Intestinal microbiology increases with Virgin Oil…n Memory and concentration tend to improve as well

Image of extra Virgin olive oil. [Pixabay] 사진 확대 Image of extra Virgin olive oil. [Pixabay]

Research has shown that extra virgin olive oil can improve the intestinal environment and increase cognitive function. It is noteworthy that simple cooking oil selection can also affect brain health beyond the intestine.

On the 23rd, researchers at the University of Lovira-I Virgil, Spain, said they tracked changes in eating habits and cognitive function in 656 adults aged 55 to 75 for about two years and found that cognitive ability improved and intestinal microbial diversity increased in the group that steadily consumed extra virgin olive oil.

The study focused on overweight and obese adults with metabolic syndrome. The researchers explained that as a result of analyzing olive oil intake by dividing it into virgin and tablet, there were differences in both the intestine and brain depending on the type of oil.

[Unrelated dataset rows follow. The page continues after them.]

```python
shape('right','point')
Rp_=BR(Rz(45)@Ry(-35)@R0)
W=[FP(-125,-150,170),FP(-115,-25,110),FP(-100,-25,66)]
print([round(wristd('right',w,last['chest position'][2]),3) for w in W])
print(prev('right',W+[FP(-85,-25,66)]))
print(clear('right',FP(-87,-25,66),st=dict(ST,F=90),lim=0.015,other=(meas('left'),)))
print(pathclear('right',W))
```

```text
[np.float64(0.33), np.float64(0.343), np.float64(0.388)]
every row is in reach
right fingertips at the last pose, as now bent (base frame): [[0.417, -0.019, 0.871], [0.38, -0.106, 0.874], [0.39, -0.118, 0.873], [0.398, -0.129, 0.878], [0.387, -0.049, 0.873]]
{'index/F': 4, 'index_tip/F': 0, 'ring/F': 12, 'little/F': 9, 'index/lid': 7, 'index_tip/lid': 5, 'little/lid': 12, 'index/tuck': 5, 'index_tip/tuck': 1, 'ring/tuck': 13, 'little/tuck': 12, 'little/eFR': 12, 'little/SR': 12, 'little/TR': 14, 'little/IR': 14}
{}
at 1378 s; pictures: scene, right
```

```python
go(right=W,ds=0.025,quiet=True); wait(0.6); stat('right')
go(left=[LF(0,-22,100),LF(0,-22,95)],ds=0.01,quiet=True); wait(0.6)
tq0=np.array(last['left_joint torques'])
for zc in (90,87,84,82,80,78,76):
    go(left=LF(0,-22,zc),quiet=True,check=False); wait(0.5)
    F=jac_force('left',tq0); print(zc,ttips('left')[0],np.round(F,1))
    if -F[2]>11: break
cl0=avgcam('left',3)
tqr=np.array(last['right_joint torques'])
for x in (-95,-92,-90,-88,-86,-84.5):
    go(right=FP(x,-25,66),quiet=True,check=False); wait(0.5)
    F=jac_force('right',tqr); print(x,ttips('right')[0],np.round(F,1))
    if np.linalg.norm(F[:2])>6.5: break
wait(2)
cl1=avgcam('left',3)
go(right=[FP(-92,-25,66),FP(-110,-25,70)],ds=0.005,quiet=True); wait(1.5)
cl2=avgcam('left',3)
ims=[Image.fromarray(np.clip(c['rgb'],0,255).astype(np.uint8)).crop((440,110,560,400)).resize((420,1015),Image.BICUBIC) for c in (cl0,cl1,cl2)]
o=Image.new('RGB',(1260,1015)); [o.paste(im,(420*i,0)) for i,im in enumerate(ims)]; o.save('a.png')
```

The group that consumed extra virgin olive oil showed a tendency to improve cognitive functions such as memory and concentration as the intestinal microbial diversity increased over time. On the other hand, it was confirmed that microbial diversity decreased in the group that consumed refined olive oil. The researchers suggested the possibility that intestinal specific microorganisms (Adlercreutzia) are related to this effect.

These findings appear to be due to differences in olive oil production methods. Extra Virgin Olive Oil is made by a compression method to maintain antioxidants and vitamins, but refined oil reduces these beneficial ingredients during processing. Not all olive oil has the same effect, the researchers explained, adding, “It is important to choose which fat.”

However, some point out that additional research is needed to apply it to the general public as the research subjects are limited to a specific age group and metabolic disease risk group. “Health eventually begins with a daily diet,” experts said. “We must consider not only the amount of fat but also the quality.”